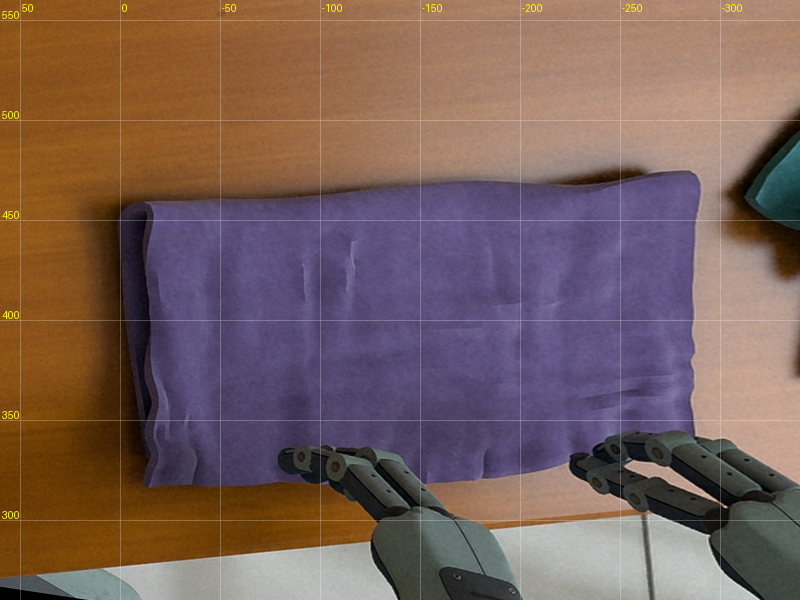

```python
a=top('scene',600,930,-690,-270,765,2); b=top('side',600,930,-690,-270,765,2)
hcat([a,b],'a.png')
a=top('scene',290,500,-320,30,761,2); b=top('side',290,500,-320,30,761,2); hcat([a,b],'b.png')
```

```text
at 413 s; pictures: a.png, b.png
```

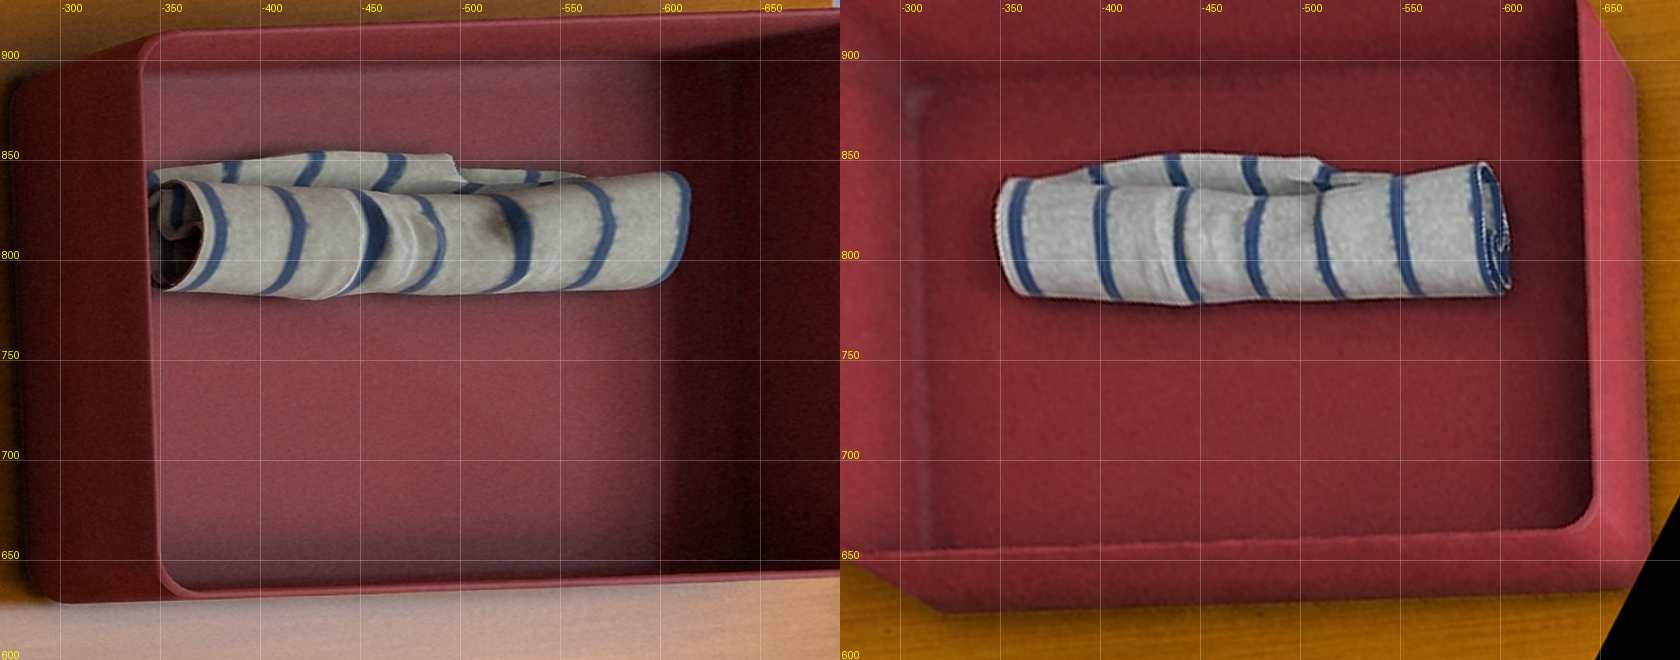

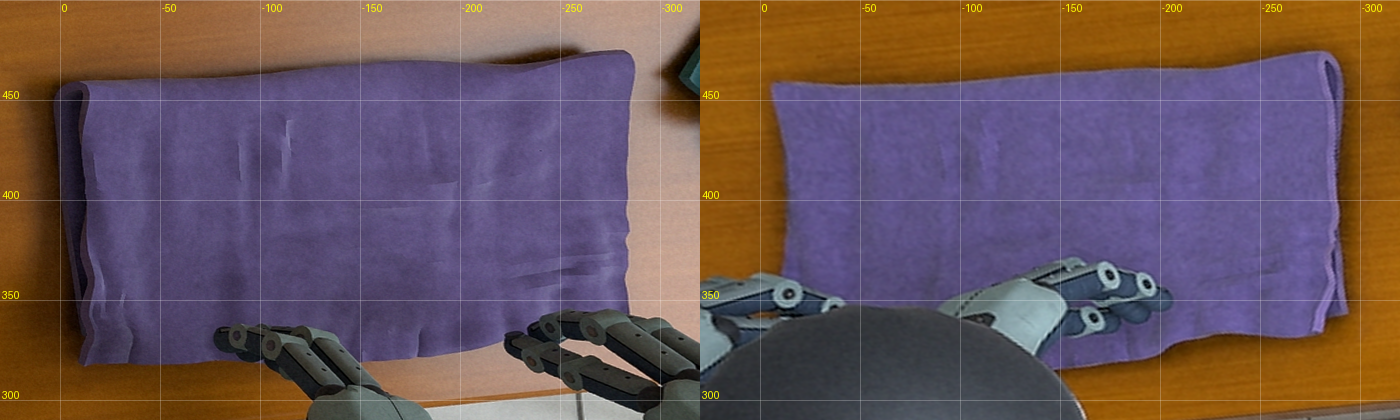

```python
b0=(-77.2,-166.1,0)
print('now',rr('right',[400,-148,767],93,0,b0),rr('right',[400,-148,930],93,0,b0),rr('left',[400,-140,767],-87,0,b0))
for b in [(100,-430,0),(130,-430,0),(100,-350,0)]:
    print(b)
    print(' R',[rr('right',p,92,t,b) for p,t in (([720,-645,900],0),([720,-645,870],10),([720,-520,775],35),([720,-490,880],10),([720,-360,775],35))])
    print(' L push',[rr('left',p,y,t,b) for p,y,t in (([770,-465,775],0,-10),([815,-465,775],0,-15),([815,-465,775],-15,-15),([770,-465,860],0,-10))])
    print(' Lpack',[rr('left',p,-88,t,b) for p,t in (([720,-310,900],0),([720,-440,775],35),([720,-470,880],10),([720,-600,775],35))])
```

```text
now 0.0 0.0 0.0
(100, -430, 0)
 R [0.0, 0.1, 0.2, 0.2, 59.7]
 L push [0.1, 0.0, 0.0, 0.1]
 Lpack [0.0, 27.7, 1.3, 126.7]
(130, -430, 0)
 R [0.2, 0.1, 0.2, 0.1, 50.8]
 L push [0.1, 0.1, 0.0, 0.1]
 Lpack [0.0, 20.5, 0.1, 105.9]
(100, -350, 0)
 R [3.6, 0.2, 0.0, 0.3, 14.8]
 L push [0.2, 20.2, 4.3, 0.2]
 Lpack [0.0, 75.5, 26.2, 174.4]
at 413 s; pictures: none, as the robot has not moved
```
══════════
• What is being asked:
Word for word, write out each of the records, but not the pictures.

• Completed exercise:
```python
a=top('scene',600,930,-690,-270,765,2); b=top('side',600,930,-690,-270,765,2)
hcat([a,b],'a.png')
a=top('scene',290,500,-320,30,761,2); b=top('side',290,500,-320,30,761,2); hcat([a,b],'b.png')
```

```text
at 413 s; pictures: a.png, b.png
```



```python
b0=(-77.2,-166.1,0)
print('now',rr('right',[400,-148,767],93,0,b0),rr('right',[400,-148,930],93,0,b0),rr('left',[400,-140,767],-87,0,b0))
for b in [(100,-430,0),(130,-430,0),(100,-350,0)]:
    print(b)
    print(' R',[rr('right',p,92,t,b) for p,t in (([720,-645,900],0),([720,-645,870],10),([720,-520,775],35),([720,-490,880],10),([720,-360,775],35))])
    print(' L push',[rr('left',p,y,t,b) for p,y,t in (([770,-465,775],0,-10),([815,-465,775],0,-15),([815,-465,775],-15,-15),([770,-465,860],0,-10))])
    print(' Lpack',[rr('left',p,-88,t,b) for p,t in (([720,-310,900],0),([720,-440,775],35),([720,-470,880],10),([720,-600,775],35))])
```

```text
now 0.0 0.0 0.0
(100, -430, 0)
 R [0.0, 0.1, 0.2, 0.2, 59.7]
 L push [0.1, 0.0, 0.0, 0.1]
 Lpack [0.0, 27.7, 1.3, 126.7]
(130, -430, 0)
 R [0.2, 0.1, 0.2, 0.1, 50.8]
 L push [0.1, 0.1, 0.0, 0.1]
 Lpack [0.0, 20.5, 0.1, 105.9]
(100, -350, 0)
 R [3.6, 0.2, 0.0, 0.3, 14.8]
 L push [0.2, 20.2, 4.3, 0.2]
 Lpack [0.0, 75.5, 26.2, 174.4]
at 413 s; pictures: none, as the robot has not moved
```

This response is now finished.